Ce bond spectaculaire s'explique notamment par le taux élevé d'investissements étrangers directs (IDE) reçus par le pays durant l'année, qui lui vaut un score presque parfait de 9.7 pour l'attractivité liée aux IDE. En seulement un an, Le Caire grimpe de la 8e à la 1ère place du classement.
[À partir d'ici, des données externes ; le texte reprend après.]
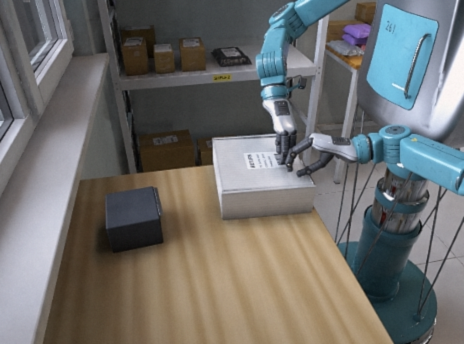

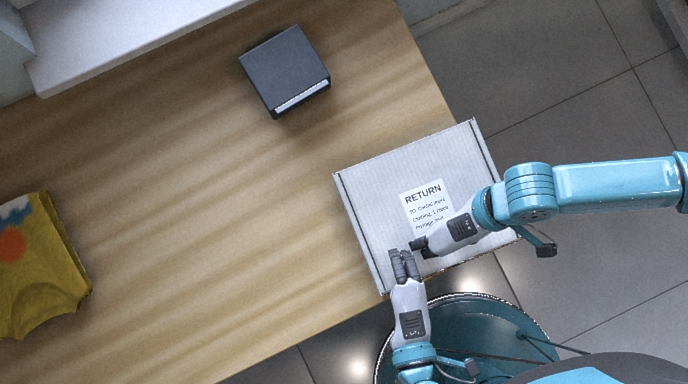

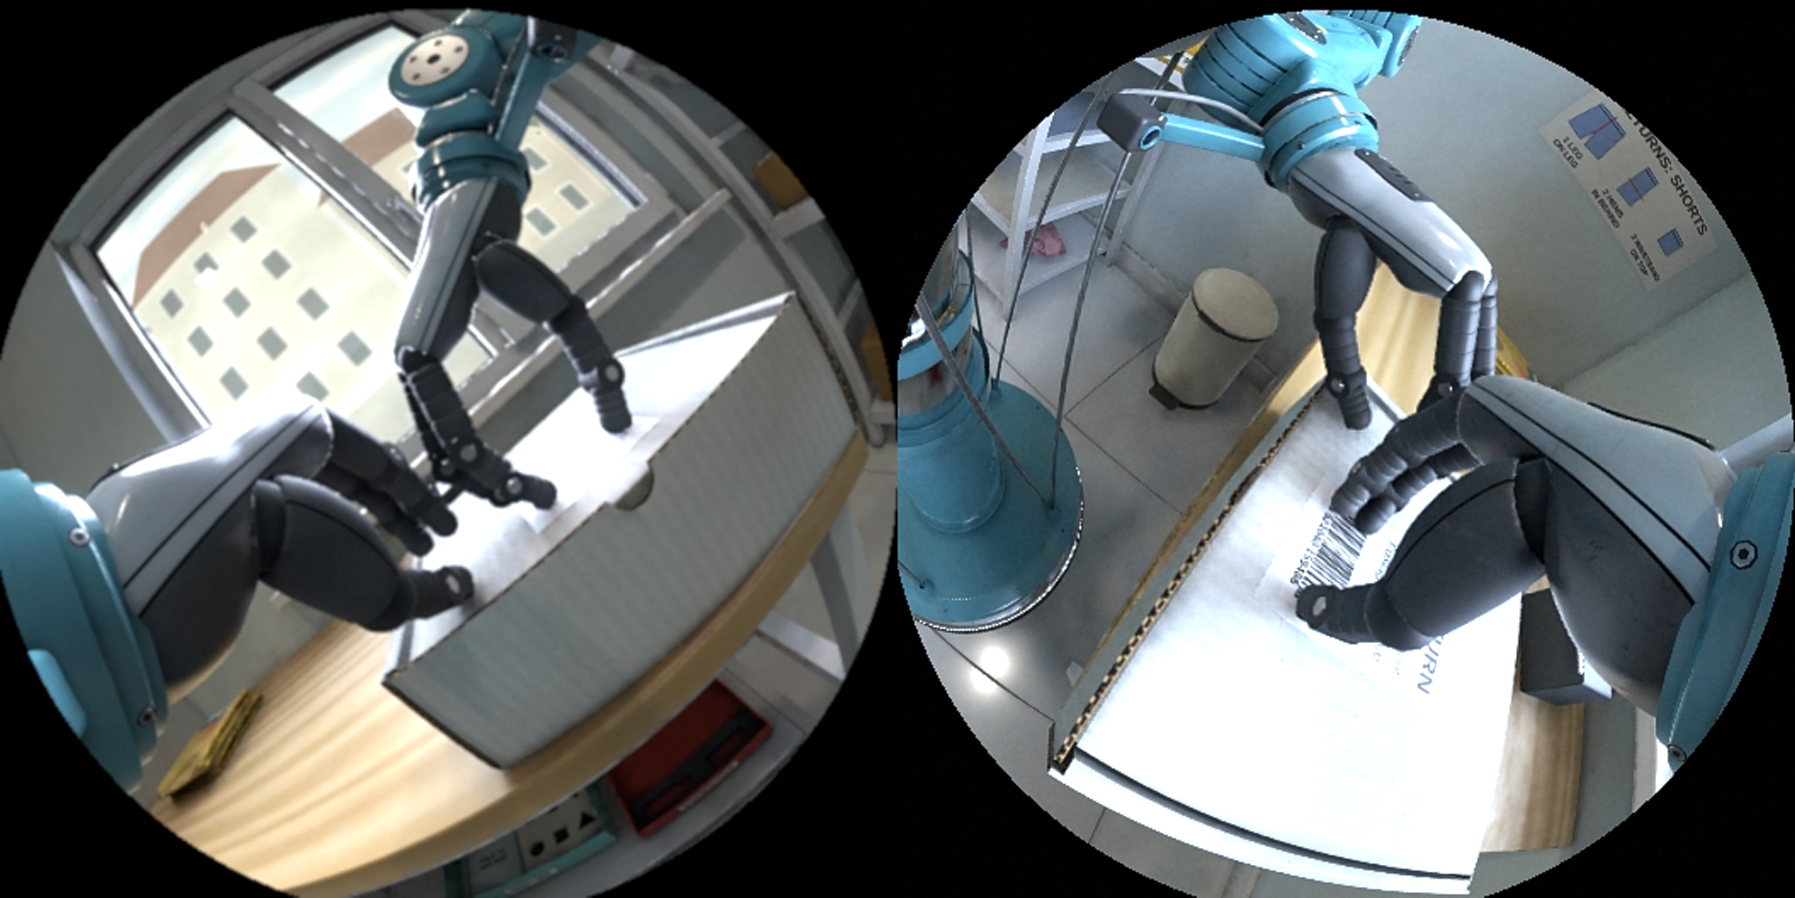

Elle est suivie par Kigali, capitale du Rwanda, avec un score de 6.64, puis par Nairobi, capitale du Kenya, qui obtient un score de 6.28.

Vient ensuite Le Cap, en Afrique du Sud, qui avait été la première ville la plus attractive l'année dernière mais rétrograde en 2025 à la 4e place, avec un score de 6.13. Enfin, Casablanca, la grande métropole du Maroc, ferme le top 5 avec un score de 6.10.

Le Maroc, pays le plus représenté du classement

D'autres métropoles figurent également parmi les 30 villes les plus attractives d'Afrique. Rabat, au Maroc, se classe 6e, portée par une note élevée de qualité de vie de 8/10.

Le Maroc est par ailleurs le pays le plus représenté dans le classement, avec quatre villes : Casablanca, Rabat, Marrakech et Tanger, chacune se distinguant par des atouts spécifiques, Casablanca pour son dynamisme économique, Marrakech pour le tourisme et l'accueil des investissements, Tanger pour ses infrastructures portuaires et logistiques, et Rabat pour sa qualité de vie.

Certaines villes africaines restent dans des positions relativement stables. C'est le cas d'Alger, la capitale de l'Algérie, qui passe de la 22e place en 2024 à la 21e en 2025, avec un score de 5.04.

D'autres villes ont connu des reculs marqués. Dakar, au Sénégal, chute de la 12ᵉ à la 23ᵉ place, tandis que Lomé, au Togo, descend de la 21e à la dernière place du classement. Ces reculs s'expliquent notamment par une baisse des investissements étrangers et plusieurs difficultés dans certains secteurs clés comme l'emploi et les infrastructures, qui pèsent sur l'attractivité globale de ces villes.